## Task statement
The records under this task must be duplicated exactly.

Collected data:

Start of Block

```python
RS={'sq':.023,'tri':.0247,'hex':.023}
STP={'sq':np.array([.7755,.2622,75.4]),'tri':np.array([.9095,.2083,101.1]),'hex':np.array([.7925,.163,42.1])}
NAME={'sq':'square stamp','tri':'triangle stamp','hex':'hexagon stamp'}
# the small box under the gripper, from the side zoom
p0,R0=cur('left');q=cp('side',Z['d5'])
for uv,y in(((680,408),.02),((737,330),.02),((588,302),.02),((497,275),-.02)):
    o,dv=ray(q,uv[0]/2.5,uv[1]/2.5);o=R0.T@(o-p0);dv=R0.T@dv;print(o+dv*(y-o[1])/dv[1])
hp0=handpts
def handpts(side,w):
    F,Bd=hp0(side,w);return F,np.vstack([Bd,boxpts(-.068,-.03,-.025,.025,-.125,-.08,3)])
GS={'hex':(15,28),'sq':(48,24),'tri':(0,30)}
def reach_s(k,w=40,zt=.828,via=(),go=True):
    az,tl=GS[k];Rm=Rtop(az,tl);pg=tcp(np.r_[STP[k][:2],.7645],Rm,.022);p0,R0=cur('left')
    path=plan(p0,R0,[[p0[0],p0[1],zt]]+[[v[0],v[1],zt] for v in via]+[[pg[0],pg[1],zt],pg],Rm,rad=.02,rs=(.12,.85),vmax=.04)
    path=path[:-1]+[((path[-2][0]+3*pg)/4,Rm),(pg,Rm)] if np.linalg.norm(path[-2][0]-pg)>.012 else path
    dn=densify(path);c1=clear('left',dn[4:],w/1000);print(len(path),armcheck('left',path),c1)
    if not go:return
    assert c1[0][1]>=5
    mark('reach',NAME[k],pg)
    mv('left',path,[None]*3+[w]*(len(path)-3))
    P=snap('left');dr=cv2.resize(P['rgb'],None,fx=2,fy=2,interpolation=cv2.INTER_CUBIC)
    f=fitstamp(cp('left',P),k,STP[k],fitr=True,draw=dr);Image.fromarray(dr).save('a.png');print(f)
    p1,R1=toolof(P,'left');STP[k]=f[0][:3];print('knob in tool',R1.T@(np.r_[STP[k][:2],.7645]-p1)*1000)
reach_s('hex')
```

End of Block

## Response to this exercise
```python
RS={'sq':.023,'tri':.0247,'hex':.023}
STP={'sq':np.array([.7755,.2622,75.4]),'tri':np.array([.9095,.2083,101.1]),'hex':np.array([.7925,.163,42.1])}
NAME={'sq':'square stamp','tri':'triangle stamp','hex':'hexagon stamp'}
# the small box under the gripper, from the side zoom
p0,R0=cur('left');q=cp('side',Z['d5'])
for uv,y in(((680,408),.02),((737,330),.02),((588,302),.02),((497,275),-.02)):
    o,dv=ray(q,uv[0]/2.5,uv[1]/2.5);o=R0.T@(o-p0);dv=R0.T@dv;print(o+dv*(y-o[1])/dv[1])
hp0=handpts
def handpts(side,w):
    F,Bd=hp0(side,w);return F,np.vstack([Bd,boxpts(-.068,-.03,-.025,.025,-.125,-.08,3)])
GS={'hex':(15,28),'sq':(48,24),'tri':(0,30)}
def reach_s(k,w=40,zt=.828,via=(),go=True):
    az,tl=GS[k];Rm=Rtop(az,tl);pg=tcp(np.r_[STP[k][:2],.7645],Rm,.022);p0,R0=cur('left')
    path=plan(p0,R0,[[p0[0],p0[1],zt]]+[[v[0],v[1],zt] for v in via]+[[pg[0],pg[1],zt],pg],Rm,rad=.02,rs=(.12,.85),vmax=.04)
    path=path[:-1]+[((path[-2][0]+3*pg)/4,Rm),(pg,Rm)] if np.linalg.norm(path[-2][0]-pg)>.012 else path
    dn=densify(path);c1=clear('left',dn[4:],w/1000);print(len(path),armcheck('left',path),c1)
    if not go:return
    assert c1[0][1]>=5
    mark('reach',NAME[k],pg)
    mv('left',path,[None]*3+[w]*(len(path)-3))
    P=snap('left');dr=cv2.resize(P['rgb'],None,fx=2,fy=2,interpolation=cv2.INTER_CUBIC)
    f=fitstamp(cp('left',P),k,STP[k],fitr=True,draw=dr);Image.fromarray(dr).save('a.png');print(f)
    p1,R1=toolof(P,'left');STP[k]=f[0][:3];print('knob in tool',R1.T@(np.r_[STP[k][:2],.7645]-p1)*1000)
reach_s('hex')
```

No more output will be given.